International

Monday 6 April 2026

Violence in Iraq intensifies as militia kidnaps US journalist

While war ranges in Iran, a US journalist was kidnapped on the streets of Iraq on Wednesday

Two men closed in, seized her by the head and forced her into a waiting silver car. It was broad daylight on Saadoun Street, a busy artery in central Baghdad, when Shelly Kittleson, a US journalist, was taken on Wednesday.

Iraqi security services gave pursuit. During the chase the kidnappers crashed and flipped the car. Kittleson was dragged out by her abductors and bundled into another vehicle. One injured kidnapper, left behind in the chaos, was arrested.

The 49-year-old reporter had been targeted by Kataib Hezbollah, a powerful militia in Iraq and a component of the Popular Mobilisation Forces (PMF), an Iranian-backed group of paramilitary forces that operate within Iraq and are legally part of the country’s armed forces.

In March 2023, the group seized Elizabeth Tsurkov, an Israeli-Russian dual national who is a doctoral researcher at Princeton, and held her for more than two years, during which she suffered sustained abuse at the hands of her captors.

Although Kataib Hezbollah is a formal part of Iraq’s security apparatus, the Iraqi government has taken steps to combat its influence, including conducting raids against the militia in an attempt to restrain armed groups that refuse to be controlled by the state.
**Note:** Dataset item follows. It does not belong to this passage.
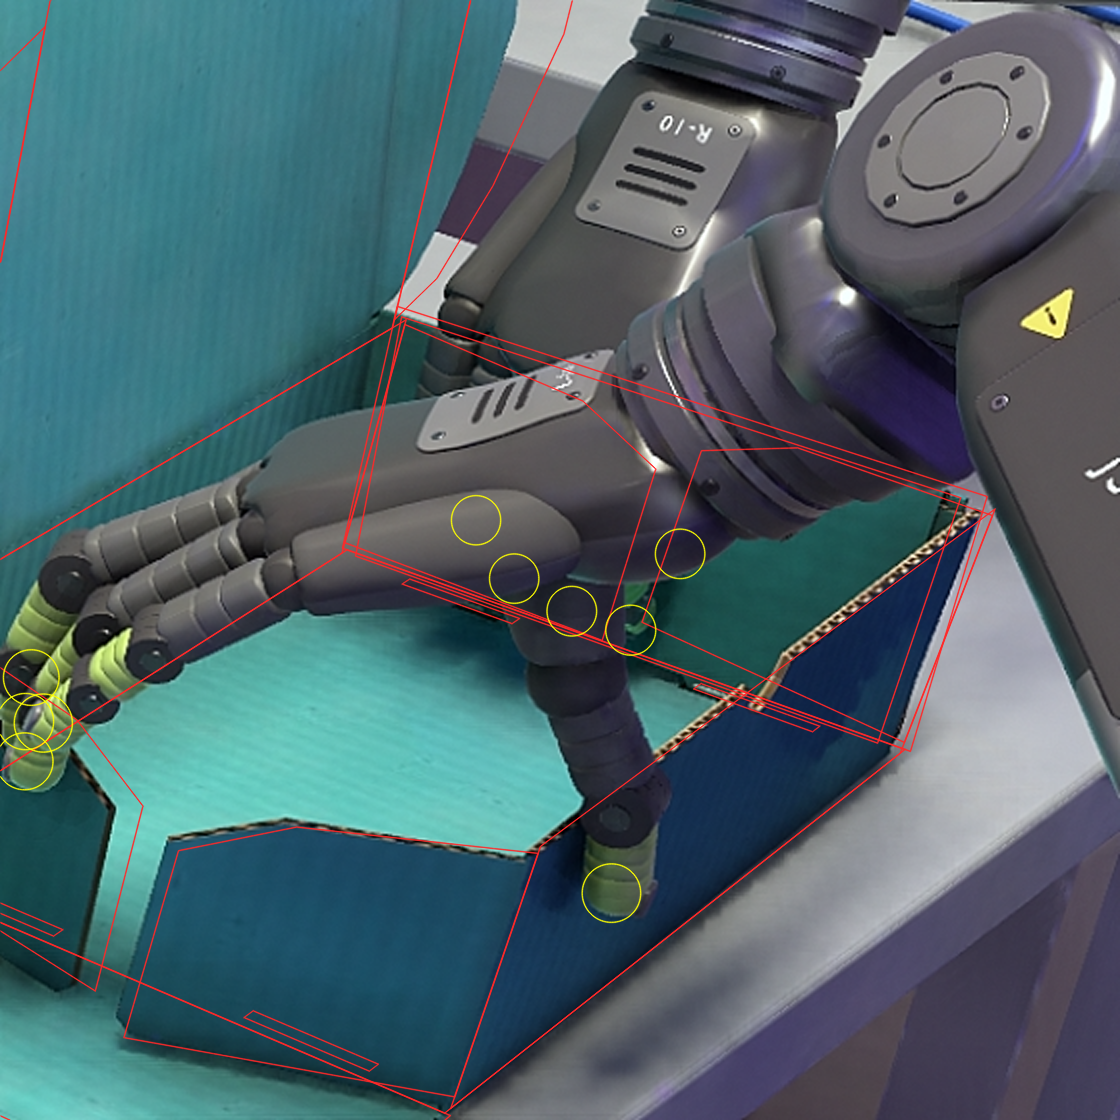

The Iraqi interior ministry said in a statement that efforts were ongoing to track down the kidnappers and secure the release of Kittleson: “The Ministry of Interior reiterates its commitment to not permitting any attempt to destabilise security or target foreign guests, and its security forces will remain vigilant and resolute in pursuing lawbreakers and bringing them to justice.”

Yet the abduction comes at a moment when Iraq’s fragile equilibrium is under acute strain.

Since Israel and the US launched strikes on Iran, killing its supreme leader Ayatollah Ali Khamenei, its neighbour has been caught in the crosshairs of both sides. The regional war is now dragging Iraq down a dangerous path – and one that is all too familiar.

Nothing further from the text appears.